そのKristof氏がThe New Republicの主筆のコメントを嘆いている−−

「長く寛容の精神を持ち合わせていた雑誌の著名なコメンテーターが『イスラム教徒は米国憲法の保障する自由の精神に値するものか思案に苦しむ』などと述べている。黒人やユダヤ人に対し口が滑ってもそんな台詞を洩らすことなど出来ないだろう? 米国に住む700万人近くのイスラム教徒はどうだろう。自らの信仰を野蛮なものと公然と批難されてどのように感じるだろうか?」
“This is one of those times that test our values, a bit like the shameful interning of Japanese-American during World WarⅡ, or the disgraceful refusal to accept Jewish refugees from Nazi Europe”

「いまこそ我が国の価値が試されている。まるで第二次大戦中の日系アメリカ人に対する恥ずべき強制収容やヨーロッパのナチを逃れたユダヤ人難民の受け入れを拒否した不名誉な時代に戻った感さえする」
Martin Peretz氏のような過激派は米国の民主主義を傷つけ、暴力の危険を増大させ、ジハードを元気づかせる。
タリバンのスポークスマンZabihullahはground zero近くのモスク建設に対する反対の声について早速次のように警告している−−


「モスク建設阻止行動は、我が方を利することになる。義勇兵が増え、義援金や支持者も多くなろう」「モスク建設反対が高まれば高まるほど、ジハードは力づく」

Theodore McCarrick枢機卿も警鐘を鳴らす−「アメリカはこのような国ではない。アメリカは憎悪によって建国されてはいない」
イスラム教徒を激しく批難する連中に対し、キリスト教福音派の指導者Rev. Richard Cizik師は“Shame on you. You bring dishonor the name of Jesus Christ. You directly disobey his commandment to love your neighbor.”(恥を知れ。
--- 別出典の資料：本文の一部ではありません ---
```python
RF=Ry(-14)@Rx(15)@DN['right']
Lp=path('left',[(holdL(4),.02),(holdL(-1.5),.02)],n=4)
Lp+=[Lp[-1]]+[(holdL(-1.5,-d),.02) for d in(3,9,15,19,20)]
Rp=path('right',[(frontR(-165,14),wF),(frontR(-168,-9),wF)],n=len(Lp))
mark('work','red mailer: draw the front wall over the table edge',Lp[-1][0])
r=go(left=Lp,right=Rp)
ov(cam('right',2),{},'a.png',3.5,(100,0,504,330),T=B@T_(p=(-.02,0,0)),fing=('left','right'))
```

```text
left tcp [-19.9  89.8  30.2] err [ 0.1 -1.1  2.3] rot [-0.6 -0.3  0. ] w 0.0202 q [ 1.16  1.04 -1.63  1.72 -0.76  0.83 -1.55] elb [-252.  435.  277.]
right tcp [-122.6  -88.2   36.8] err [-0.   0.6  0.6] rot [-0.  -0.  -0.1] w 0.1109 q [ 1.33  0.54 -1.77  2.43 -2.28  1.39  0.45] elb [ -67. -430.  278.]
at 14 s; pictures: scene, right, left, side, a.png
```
イエス・キリストの名を侮辱し、汝の隣人を愛すべしとするイエスの戒律に真っ向から背くものだ」と厳しく戒めている。


米国には良心的な人権派のジャーナリストは多い。良識ある真のキリスト教指導者も少なくない。
問題は大衆迎合の有力メディアの存在だ。FoxやCNNはもとより、ABCやThe Washington Postもこのところ保守化傾向が強まっている。
米国も我が国に似て“集合的無意識”に流されてゆくのか。President Obamaが唱導した和解と共生は何処へやら・・? キナ臭い“An Aye for An Aye”に向かうのか。